Compartment Syndrome
Rising pressure within a closed fascial compartment collapses capillary perfusion long before it occludes major arteries, causing muscle and nerve ischaemia while pulses are still present, and demanding emergency fasciotomy.
In a nutshell
Compartment syndrome is rising pressure within a closed fascial compartment that collapses capillaries and causes muscle and nerve ischaemia at pressures far below arterial occlusion, so distal pulses remain present until very late. It is a clinical diagnosis (pain out of proportion and pain on passive stretch) treated by emergency fasciotomy, not observation.
Classic presentation
Severe pain out of proportion to a limb fracture, worsening despite analgesia, with a tense swollen compartment and severe pain on passive stretch of the digits, but normal distal pulses.
Key points
- Capillaries collapse once compartment pressure approaches diastolic pressure, far below the pressure needed to occlude a major artery: pulses are preserved until very late and cannot be used to exclude the diagnosis.
- Pain out of proportion and pain on passive muscle stretch are the earliest and most reliable signs; pallor, paraesthesia, paralysis and pulselessness are late and unreliable.
- It is fundamentally a clinical diagnosis.

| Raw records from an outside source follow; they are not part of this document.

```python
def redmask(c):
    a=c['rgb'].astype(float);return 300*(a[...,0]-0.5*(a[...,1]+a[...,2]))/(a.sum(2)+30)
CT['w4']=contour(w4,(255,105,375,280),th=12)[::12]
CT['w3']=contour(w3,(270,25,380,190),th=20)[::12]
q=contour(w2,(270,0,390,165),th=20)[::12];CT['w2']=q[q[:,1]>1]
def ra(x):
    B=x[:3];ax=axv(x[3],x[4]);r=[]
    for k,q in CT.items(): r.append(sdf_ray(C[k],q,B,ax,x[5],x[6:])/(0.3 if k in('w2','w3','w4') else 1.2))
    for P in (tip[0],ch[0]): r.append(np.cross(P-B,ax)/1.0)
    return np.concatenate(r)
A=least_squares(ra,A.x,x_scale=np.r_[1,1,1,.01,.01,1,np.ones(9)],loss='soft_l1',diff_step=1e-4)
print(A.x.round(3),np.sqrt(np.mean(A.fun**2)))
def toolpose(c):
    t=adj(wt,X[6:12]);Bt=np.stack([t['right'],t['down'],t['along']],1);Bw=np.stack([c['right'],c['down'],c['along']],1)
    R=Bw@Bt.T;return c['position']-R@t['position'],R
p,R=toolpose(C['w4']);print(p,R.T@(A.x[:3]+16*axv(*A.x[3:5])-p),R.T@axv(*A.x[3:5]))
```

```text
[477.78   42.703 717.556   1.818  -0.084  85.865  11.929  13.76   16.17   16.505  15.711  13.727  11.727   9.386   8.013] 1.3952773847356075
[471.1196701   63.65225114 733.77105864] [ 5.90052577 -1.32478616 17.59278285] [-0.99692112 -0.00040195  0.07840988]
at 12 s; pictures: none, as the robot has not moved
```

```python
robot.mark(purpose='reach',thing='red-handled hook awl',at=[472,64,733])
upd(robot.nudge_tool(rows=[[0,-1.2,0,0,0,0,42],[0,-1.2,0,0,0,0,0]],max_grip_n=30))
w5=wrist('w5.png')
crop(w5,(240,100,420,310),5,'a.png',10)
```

Intracompartmental pressure measurement supports but does not replace clinical judgement, especially in an unreliable or unconscious patient.
- Elevation above heart level can reduce perfusion pressure and worsen ischaemia: keep the limb at heart level and remove all constricting dressings or casts immediately.
- The only effective treatment is emergency fasciotomy; delay risks irreversible muscle necrosis, contracture and rhabdomyolysis-induced kidney injury.
First-line investigation
Clinical assessment with serial examination for pain out of proportion and pain on passive stretch; intracompartmental pressure measurement supports the diagnosis when clinical assessment is equivocal.
First-line management
Remove all constrictive dressings or casts immediately and escalate for emergency fasciotomy without waiting for confirmatory investigations if clinical suspicion is high.
Exam traps
- Preserved distal pulses do not exclude compartment syndrome: do not be falsely reassured.
- Elevating the limb above heart level can worsen ischaemia by lowering perfusion pressure; keep it at heart level.
- An escalating analgesia requirement in a fracture patient is a red flag, not just 'bad pain control'.
- Waiting for pallor, paralysis or pulselessness before acting is too late: these are late, unreliable signs.
Educational content pending clinical review. Not medical advice.